FLICKR; THOMAS RIED, NCIMultiple stressful events during childhood may have a greater impact on telomere length in adulthood compared to stressful events faced during adulthood. While the accumulation of stressful events throughout life increases the chance of having shorter telomeres later in life, adversities experienced during childhood appeared to have the greatest effect on these chromosome caps, according to a study published today (October 3) in PNAS. Each additional adverse event during childhood was associated with an 11 percent-increased odd of shorter telomeres—a marker of cellular aging—past age 50, the authors reported.

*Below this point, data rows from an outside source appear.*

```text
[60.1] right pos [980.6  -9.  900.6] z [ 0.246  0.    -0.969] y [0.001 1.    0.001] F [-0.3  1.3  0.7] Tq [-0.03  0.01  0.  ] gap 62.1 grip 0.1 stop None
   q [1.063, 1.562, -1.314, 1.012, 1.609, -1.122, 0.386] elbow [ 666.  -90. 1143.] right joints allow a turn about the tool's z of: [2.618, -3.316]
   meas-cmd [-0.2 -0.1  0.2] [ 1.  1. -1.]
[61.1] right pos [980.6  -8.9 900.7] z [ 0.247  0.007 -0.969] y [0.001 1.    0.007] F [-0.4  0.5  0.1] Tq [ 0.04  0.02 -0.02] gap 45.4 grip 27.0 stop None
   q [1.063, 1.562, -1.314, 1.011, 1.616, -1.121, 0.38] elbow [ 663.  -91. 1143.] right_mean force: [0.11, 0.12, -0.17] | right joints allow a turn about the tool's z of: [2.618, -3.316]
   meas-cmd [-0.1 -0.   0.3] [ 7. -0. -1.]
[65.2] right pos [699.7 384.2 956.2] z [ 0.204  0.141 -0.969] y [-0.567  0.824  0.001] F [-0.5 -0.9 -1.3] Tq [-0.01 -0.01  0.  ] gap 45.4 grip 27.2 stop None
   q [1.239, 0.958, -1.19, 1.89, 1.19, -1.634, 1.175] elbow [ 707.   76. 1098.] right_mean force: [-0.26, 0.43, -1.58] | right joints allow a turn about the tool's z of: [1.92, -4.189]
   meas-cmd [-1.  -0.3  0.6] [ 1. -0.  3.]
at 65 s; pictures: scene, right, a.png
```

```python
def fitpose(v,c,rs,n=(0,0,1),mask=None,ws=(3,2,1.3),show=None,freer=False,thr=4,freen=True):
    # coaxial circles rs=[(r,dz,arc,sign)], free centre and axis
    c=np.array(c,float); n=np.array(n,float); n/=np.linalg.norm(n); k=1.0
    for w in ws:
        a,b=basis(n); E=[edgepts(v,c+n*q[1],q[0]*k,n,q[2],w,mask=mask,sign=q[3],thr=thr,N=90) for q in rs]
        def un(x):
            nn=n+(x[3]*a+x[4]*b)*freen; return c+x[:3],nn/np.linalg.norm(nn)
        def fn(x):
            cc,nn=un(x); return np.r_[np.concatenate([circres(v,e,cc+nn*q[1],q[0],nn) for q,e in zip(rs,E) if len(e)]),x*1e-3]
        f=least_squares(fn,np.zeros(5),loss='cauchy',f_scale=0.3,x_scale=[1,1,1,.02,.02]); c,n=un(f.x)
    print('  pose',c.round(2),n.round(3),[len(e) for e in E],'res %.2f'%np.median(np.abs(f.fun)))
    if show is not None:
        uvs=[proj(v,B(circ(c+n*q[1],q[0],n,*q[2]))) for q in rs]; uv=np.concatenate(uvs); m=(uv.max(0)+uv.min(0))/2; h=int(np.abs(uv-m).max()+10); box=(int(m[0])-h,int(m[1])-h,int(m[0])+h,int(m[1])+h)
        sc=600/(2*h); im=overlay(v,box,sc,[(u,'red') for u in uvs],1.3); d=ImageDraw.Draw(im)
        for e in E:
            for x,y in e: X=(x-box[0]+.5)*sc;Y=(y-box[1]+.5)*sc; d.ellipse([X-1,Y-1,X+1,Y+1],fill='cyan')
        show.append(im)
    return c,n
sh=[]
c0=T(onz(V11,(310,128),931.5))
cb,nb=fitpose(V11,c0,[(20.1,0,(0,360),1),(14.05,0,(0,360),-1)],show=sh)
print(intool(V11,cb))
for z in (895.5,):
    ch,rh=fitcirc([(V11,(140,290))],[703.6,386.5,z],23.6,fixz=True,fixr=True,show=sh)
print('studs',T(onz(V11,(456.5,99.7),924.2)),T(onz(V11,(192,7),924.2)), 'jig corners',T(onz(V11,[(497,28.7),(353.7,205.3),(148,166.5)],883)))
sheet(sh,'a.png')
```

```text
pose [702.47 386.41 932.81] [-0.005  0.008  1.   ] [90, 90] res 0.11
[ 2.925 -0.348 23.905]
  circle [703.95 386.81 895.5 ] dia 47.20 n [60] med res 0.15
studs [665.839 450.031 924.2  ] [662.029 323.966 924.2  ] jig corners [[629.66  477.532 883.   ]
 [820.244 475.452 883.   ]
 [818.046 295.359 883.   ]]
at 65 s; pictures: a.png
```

The findings “offer new insights into what types of stressors may potentially be most harmful in impacting biological aging markers,” Judith Carroll, who studies the links between behavior and health at the University of California, Los Angeles, Semel Institute for Neuroscience and Human Behavior and was not involved in the work, wrote in an email to The Scientist. “The findings are consistent with other reports suggesting that early life is a particularly vulnerable time when the body is rapidly growing and adapting to its surroundings.”
“A strength and novelty of this study is that the authors were able to investigate the cumulative effect of different kinds of stressful events across the whole lifespan of the participants,” wrote Iiris Hovatta of the University of Helsinki, Finland, who was also not involved in the work, in an email. “This is important because it is more likely that chronic stress leads into accelerated biological aging than single stressful life events.”
Eli Puterman, an assistant professor of kinesiology at the University of British Columbia in Vancouver, Canada, and colleagues analyzed telomere lengths of cells from the saliva samples of 4,598 people age 50 or older who took part in the University of Michigan’s Health and Retirement Study. The average age of the participants was 69. The individuals filled out multiple questionnaires on 17 potentially impactful childhood and adulthood adversities, categorizing them as either financial or social/traumatic events. Childhood adversities included trouble with police before age 18, repeating a school grade, parental use of drugs or alcohol, and physical abuse. Adulthood adversities included in the survey were death of a close family member, being a victim of physical attack, firing a weapon in combat, and a job layoff.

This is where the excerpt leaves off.